I often ask myself what can be done to steer us back onto the course that our founders had planned out for us. I believe I have some solutions. We need a few terms of a truly limited government, a government as outlined in the Constitution. Our government was essentially designed as an insulator to our Bill of Rights, its sole job being protecting those rights. The government could legislate any laws it wished as long as those laws served to protect the citizens rights.
Commonly it is thought that main purpose of our government is defense and that is not outwardly true in that its a specifically enumerated right, but in so that it is necessary in our ability to protect our life, liberty, and the pursuit of happiness.
The point is that we dont need to trade our rights for safety, but we need to bolster and strengthen them for our safety under the umbrella of life, liberty, and the pursuit of happiness. We can do this by electing representatives in government who truly represent our interests and by holding accountable those who dont.
We can bring American/Constitutional history back into education and shift the culture back to one that has a vested interest in preserving our rights. By learning from the past and actually understanding our rights we can wake people up to the importance of them.
We can eliminate woke social justice curriculum in our classrooms that teach division instead of unity curriculum which makes us fight with each other instead of working as a collective; curriculum that teaches and encourages abstract thinking instead of telling you what to think. These proposed actions will be gradual and take time, but we can still turn this ship around and save what we are so blessed to have.

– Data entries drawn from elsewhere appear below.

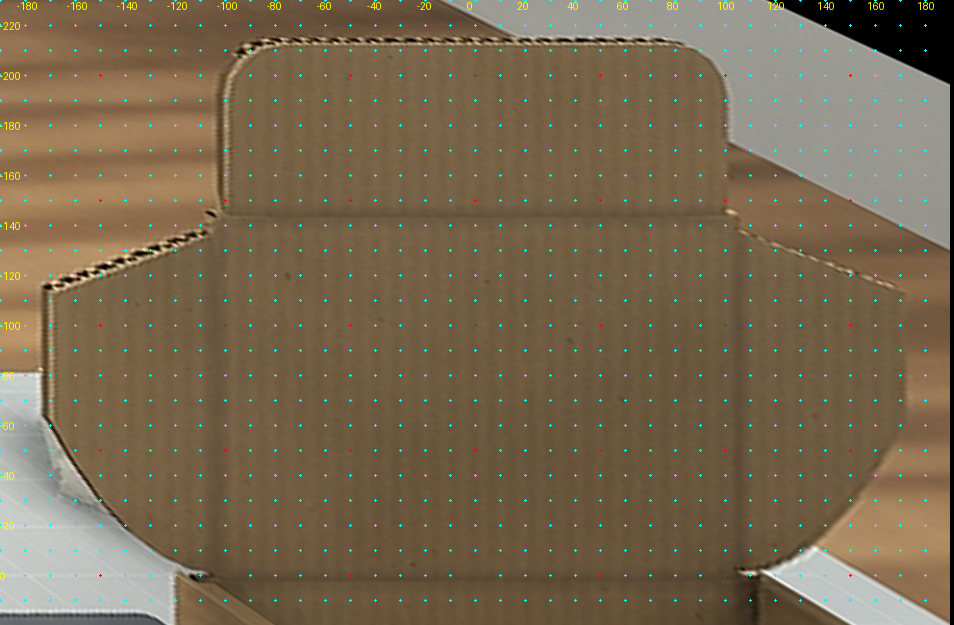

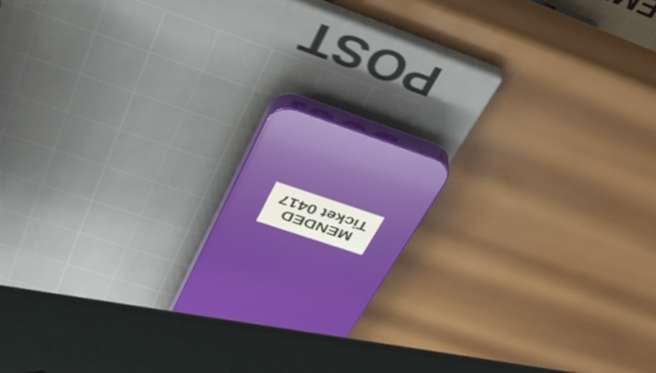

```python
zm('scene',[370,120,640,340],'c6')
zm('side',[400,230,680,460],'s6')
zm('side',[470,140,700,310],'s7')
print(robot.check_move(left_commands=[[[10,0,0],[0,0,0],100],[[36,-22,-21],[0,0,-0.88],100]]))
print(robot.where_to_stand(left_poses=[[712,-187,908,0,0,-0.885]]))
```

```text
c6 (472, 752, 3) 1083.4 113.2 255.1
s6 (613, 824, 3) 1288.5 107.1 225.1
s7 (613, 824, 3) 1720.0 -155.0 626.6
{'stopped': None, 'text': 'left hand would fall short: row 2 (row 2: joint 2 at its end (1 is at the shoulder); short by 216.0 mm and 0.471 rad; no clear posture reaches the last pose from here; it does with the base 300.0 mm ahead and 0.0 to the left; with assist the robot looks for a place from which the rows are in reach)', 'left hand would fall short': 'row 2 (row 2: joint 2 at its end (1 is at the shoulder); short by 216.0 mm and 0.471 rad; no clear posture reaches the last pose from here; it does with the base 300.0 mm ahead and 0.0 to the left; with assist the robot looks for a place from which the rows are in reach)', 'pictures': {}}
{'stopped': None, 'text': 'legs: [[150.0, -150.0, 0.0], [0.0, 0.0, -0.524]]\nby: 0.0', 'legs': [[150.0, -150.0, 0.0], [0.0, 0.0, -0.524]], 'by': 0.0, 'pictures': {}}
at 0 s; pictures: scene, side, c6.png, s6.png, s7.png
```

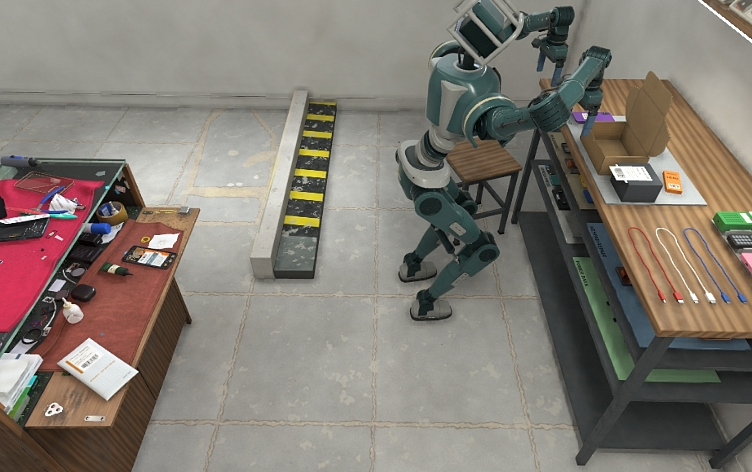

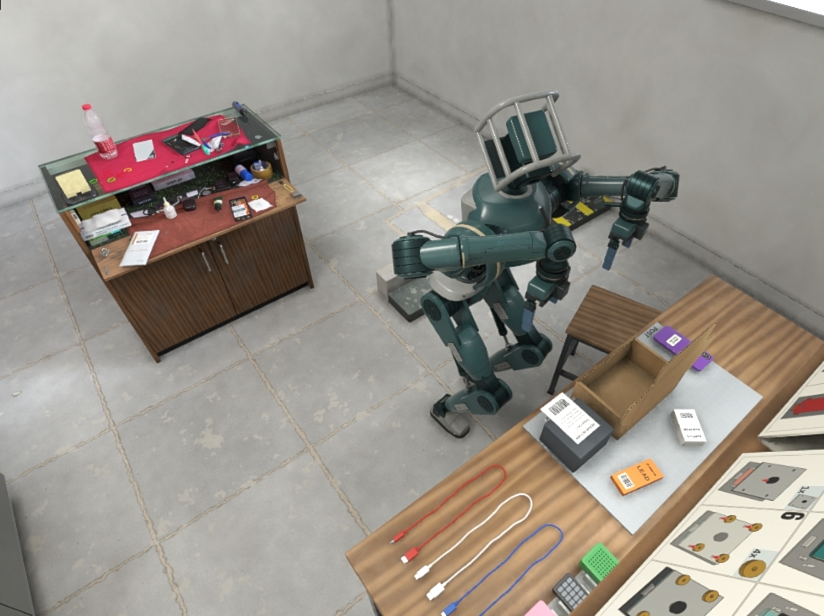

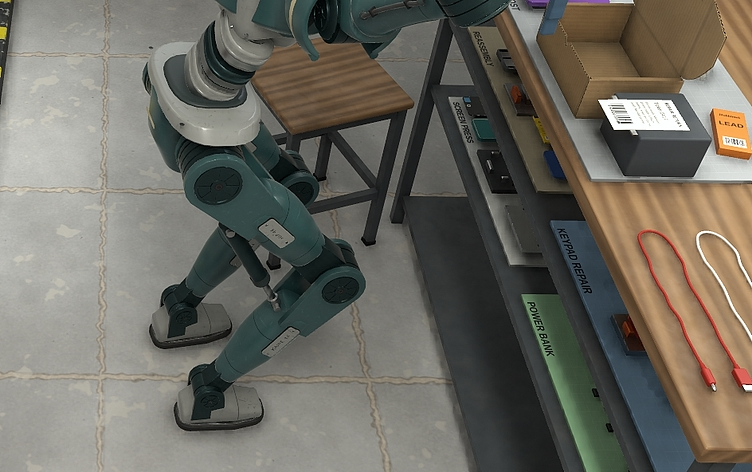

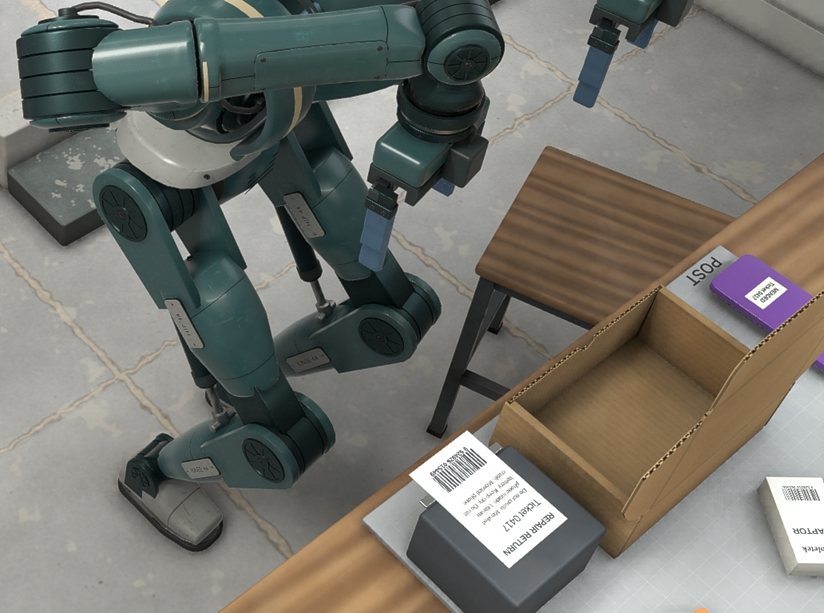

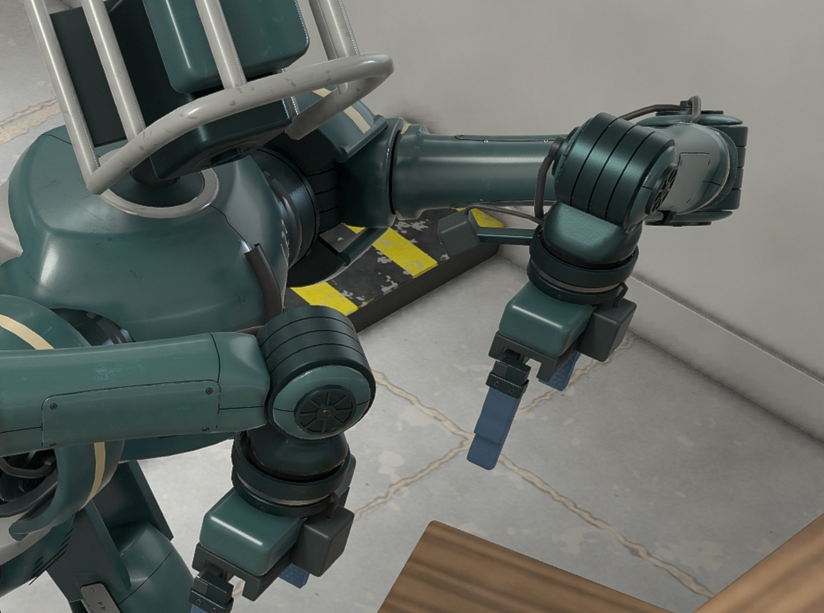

America is the only place that this experiment of a constitutional republic could take place. It was a vast unclaimed land, the product of individuals escaping a tyrannical government. This scenario could not again take place in both physical space (because there is no more unclaimed land) or circumstance (a group of secessionists starting over in said unclaimed land).
Lets not ruin this incredible opportunity weve been afforded. Ronald Reagan: If we lose freedom here there is no place to escape to. This is the last stand on earth.
Michael Rapetski lives in Cheshire.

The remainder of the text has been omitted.